Low-influx sum records pose difficulties for quantitative reconstructions of environmental variables and when investigating biotic responses to environmental changes, because the relative abundances of taxa cannot be accurately estimated [36]. Clearly, low-influx sums also adversely affect the ability to reconstruct changes in taxonomic richness or evenness. The absence or the low concentration of macroremains of certain taxa in most archives used by paleoecologists (e.g. the central part of large lake) cannot be always attributed to their absence from the area surrounding the study site [20]. Of course, if the absence of macroremains is purely due to taphonomic reasons (poor preservation, excessive distance from lake shore, etc.), then it would be advisable to exclude such samples from the record before estimating E(Tn) [11].

Macroremain records are largely dominated by woody taxa (trees and shrubs) because their plant tissues are better preserved in sediments than plant tissues of non-woody plants, which are mostly composed of cellulose [20], and because they are dispersed over longer distances. The attempts to calibrate the abundance of macroremains in terms of woody biomass demonstrate that such estimates may be affected by large uncertainty [21]. Nevertheless, phases characterized by low concentration (or absence) of macroremains near the treeline can indicate treeline shifts in response to climate changes [37], [38]. In such cases conserving low-influx samples for rarefaction analysis is advisable since they can have an ecological meaning in such environments.

Consequently, to solve the problem of low-influxes, our approach involving the calculation of influxes at regular intervals while maintaining the dependency through the original samples (based on count and volume interpolation, [29]) allows the use of rarefaction on the macroremain record. Our results indicate that, at the study site, floristic richness increased gradually between 10,000 and 7,000 cal BP. Pollen and macroremain records indicate a decrease in relative abundances of shrubs and an increase in trees, pointing to a treeline shift, likely in response to the early Holocene temperature increase (e.g. [25], [39]). Shrub cover can constitute an important component of woody biomass in the subalpine belt [40], [41]. In such shrub-dominated ecosystems, floristic richness is lower than in adjacent conifer-forest stands [42] because shrub cover reduces tree productivity and recruitment [43]. The observed increasing floristic richness during the early Holocene at Lac de Fully may be related to the decrease in shrub cover that was associated with increasing tree cover. This gradual afforestation of the subalpine belt at Lac de Fully during the early Holocene, which contrasts with the more rapid afforestation at other sites in the Central Alps, can be interpreted as reflecting the effect of local climatic conditions. These may have delayed the expansion of closed stands of coniferous trees in the catchment of Lac de Fully until c. 8,200 cal. BP, when the climate shifted to more humid and less continental conditions [38].

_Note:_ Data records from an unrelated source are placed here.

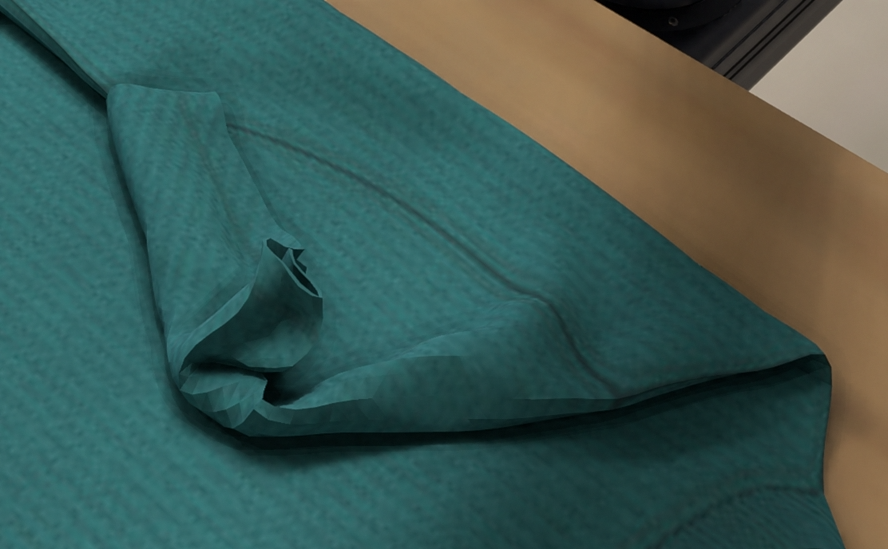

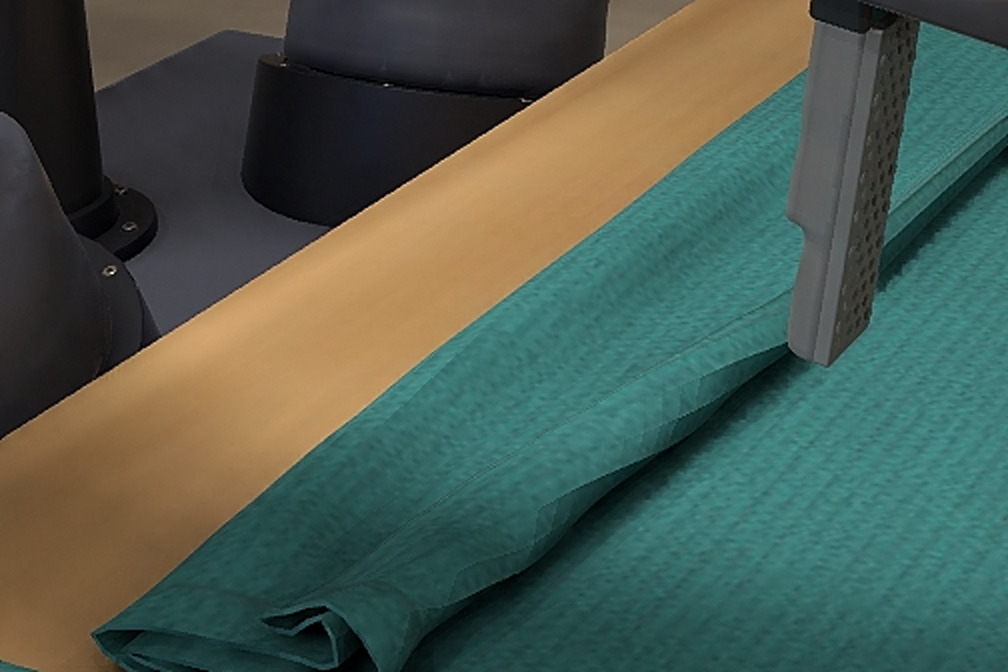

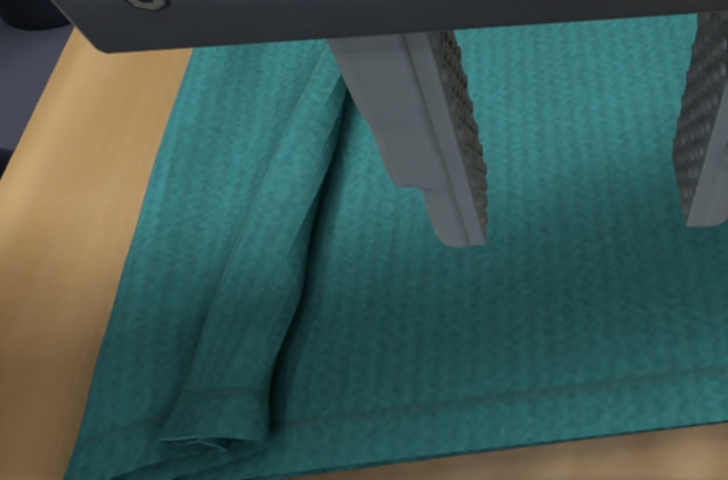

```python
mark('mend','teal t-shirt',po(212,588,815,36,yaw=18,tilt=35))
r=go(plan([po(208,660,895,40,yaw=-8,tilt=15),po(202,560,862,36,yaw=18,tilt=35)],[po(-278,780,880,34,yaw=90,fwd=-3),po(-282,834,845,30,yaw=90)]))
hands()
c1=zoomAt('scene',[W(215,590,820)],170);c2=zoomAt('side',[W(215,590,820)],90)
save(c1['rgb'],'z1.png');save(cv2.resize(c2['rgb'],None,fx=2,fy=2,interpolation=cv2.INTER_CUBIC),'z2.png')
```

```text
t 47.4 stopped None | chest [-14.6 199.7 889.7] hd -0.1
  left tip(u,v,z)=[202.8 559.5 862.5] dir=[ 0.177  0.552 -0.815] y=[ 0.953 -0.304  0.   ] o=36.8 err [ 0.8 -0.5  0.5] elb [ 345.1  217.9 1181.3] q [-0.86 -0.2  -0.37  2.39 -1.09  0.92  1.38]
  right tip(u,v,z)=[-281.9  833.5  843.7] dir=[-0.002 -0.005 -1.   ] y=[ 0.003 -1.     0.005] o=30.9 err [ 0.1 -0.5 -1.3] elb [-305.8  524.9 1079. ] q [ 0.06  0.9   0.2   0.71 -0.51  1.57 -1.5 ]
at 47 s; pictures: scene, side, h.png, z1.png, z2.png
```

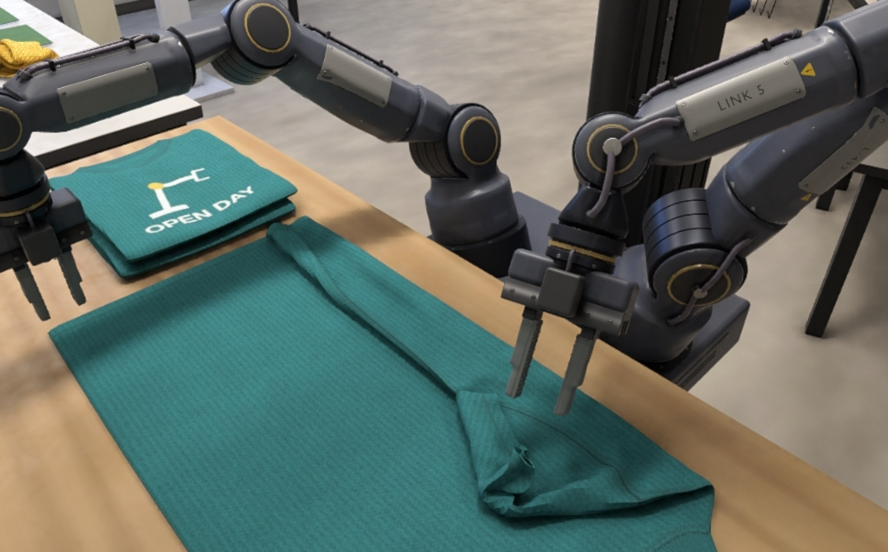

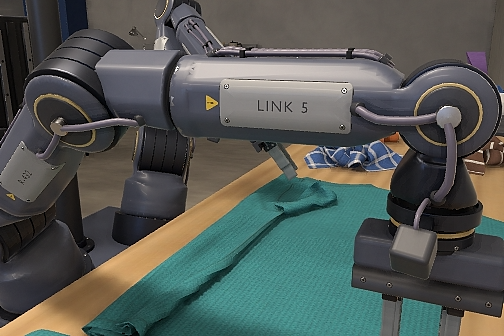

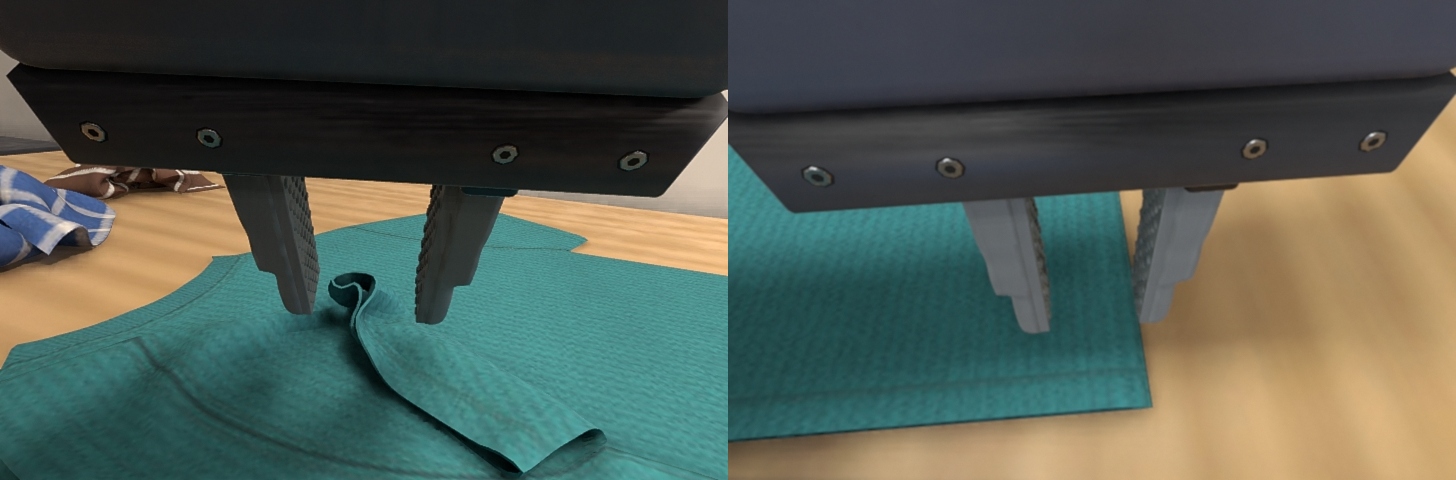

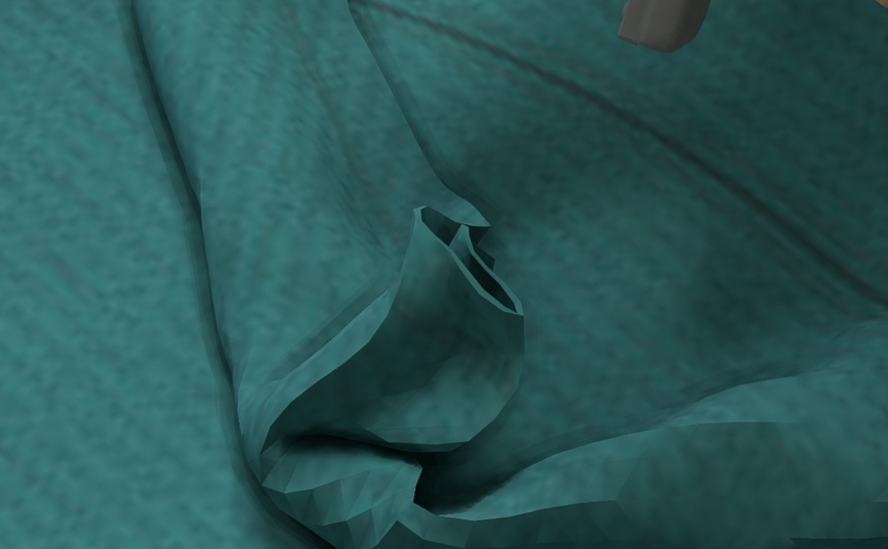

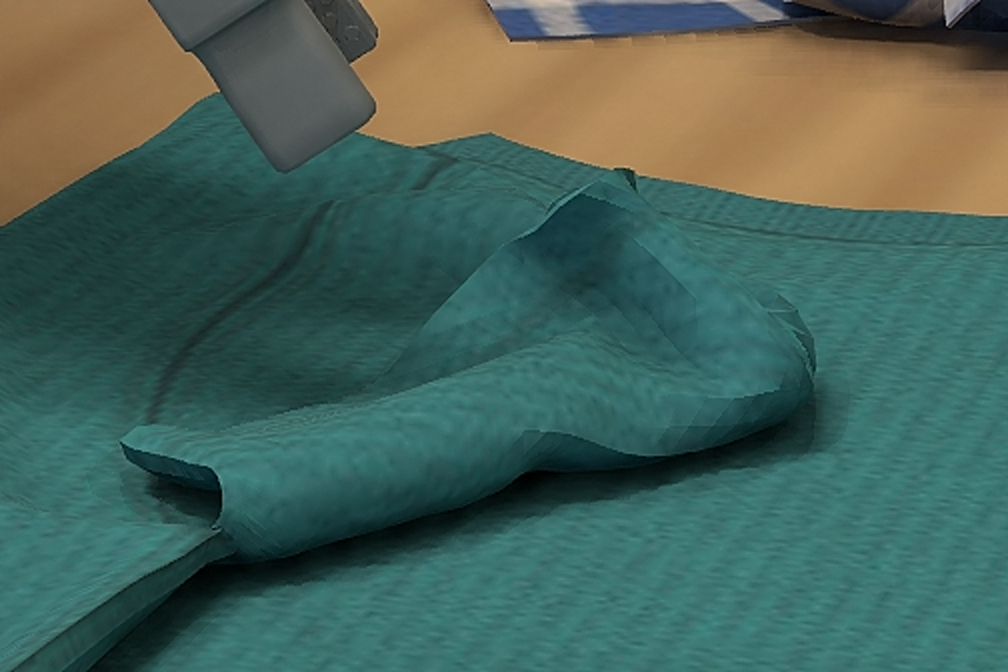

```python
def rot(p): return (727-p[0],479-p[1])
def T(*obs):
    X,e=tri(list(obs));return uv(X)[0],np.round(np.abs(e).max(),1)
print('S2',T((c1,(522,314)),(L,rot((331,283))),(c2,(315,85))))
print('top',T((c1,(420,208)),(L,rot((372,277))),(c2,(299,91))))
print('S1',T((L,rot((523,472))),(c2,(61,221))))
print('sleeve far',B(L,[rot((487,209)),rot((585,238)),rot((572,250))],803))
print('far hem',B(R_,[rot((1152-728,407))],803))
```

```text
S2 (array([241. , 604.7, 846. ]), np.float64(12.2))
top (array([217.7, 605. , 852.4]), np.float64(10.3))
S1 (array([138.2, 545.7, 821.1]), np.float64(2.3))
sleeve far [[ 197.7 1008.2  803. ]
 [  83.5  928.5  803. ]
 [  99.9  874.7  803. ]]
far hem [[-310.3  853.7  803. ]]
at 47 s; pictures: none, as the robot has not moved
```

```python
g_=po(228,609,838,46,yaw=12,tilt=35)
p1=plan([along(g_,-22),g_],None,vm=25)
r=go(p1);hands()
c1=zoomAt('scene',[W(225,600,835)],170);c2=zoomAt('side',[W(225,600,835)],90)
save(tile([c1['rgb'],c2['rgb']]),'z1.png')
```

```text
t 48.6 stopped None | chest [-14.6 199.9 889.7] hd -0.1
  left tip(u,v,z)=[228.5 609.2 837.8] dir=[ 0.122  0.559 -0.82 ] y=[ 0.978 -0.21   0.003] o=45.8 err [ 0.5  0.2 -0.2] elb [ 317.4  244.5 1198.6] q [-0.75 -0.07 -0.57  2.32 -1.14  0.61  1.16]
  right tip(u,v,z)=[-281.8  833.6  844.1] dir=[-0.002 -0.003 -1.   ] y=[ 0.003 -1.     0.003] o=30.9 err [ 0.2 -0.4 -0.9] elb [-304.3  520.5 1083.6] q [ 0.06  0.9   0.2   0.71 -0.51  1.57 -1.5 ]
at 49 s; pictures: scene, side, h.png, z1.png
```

Diversity indices such as E(T) include both taxonomic richness and evenness [44]. For both pollen and macroremain records evenness and richness follow similar trends (Fig. 1b vs 1c; 2b vs 2c), thus confirming the difficulty in distinguishing these two aspects of diversity [6], [16], [32]. However, from our data, we cannot rule out that ecosystems have a higher richness when all pollen and macroremain types co-dominate.

Conclusion

The present study shows that low-influx paleoecological proxy records (here macroremain records) can be used to reconstruct local scale woody diversity. This suggests the need for further research, including the development of diversity indices and their application for plant communities as described herein for the rarefaction index. Such studies could provide a unique opportunity to analyze precisely the spatial and temporal dynamics of biodiversity across different ecological gradients, including productivity [45] and elevation [24], [46]. Such reconstructions may also facilitate discussions about the long-term impacts of stresses (land-use, climate) or disturbances (e.g. fire, insect outbreaks, extreme climatic events) on the biodiversity of ecosystems and provide reference data for use in predicting relationships between environmental forcing, ecosystem functioning and biodiversity.